Definitely always worth being careful, but just some perspective... It's very easy to get scared by things like this happening but you should also remember that extreme cases are the ones you hear about most, but that doesn't actually mean they are happening frequently or guaranteed to happen. For every hookup that goes wrong to this extreme there are literally hundreds if not thousands if not tens of thousands of hookups that go perfectly fine, but that's not newsworthy/clickable or worth making a Netflix show about (referencing Dahmer there).

It's similar to how flying on a plane is statistically the safest way to travel but many people are terrified to fly because the once out of whatever bajillion flights that does have something go wrong is what everyone hears about and fixates on, because it's so rare.
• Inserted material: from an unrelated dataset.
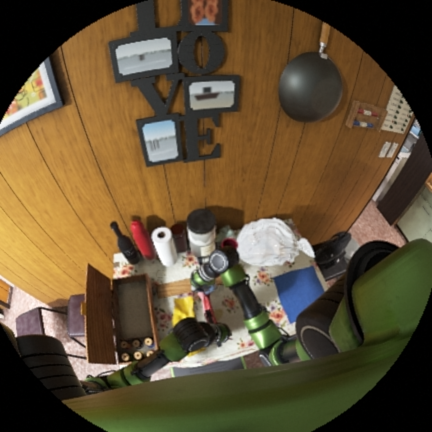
But the way media reports about a plane crash hits your brain subconsciously leaves you with the feeling of "omg this must happen all the time! Flying is soooooo dangerous! I shouldn't get on planes!". Those same people will then all get in a car, every day, and not think about the fact that a car accident is statistically millions of times more likely to be how they'd be injured or die. No one thinks about that or is actively afraid of it or lets it stop them from driving to and from work everyday because the risk is so normalized and non-sensationalized and not covered by the news unless it's a horrific 20 car pileup on the highway.

There were a little over 36,000 car accidents every day, across the U.S. in 2021. A little over 13 million for that year. That same year, there were "just" a couple dozen commercial plane crashes out of a little over 6 million total operated commercial flights globally. But because of the media, planes are the one everyone's nervous about. This obviously is not a 1:1 comparison to Grindr crimes vs successful hookups, but the fear one feels in both is because of Availability Bias.

So... Yeah, take reasonable precautions and be safe of course. Learn how to identify red flags like they mention in the video, but you should still live your life too.

Posted

For a particular service, convenient and the most importantly the type and unique looks. I have no problem with a casual hookup, but for something special I prefer a professional with looks and experience to ensure the quality time.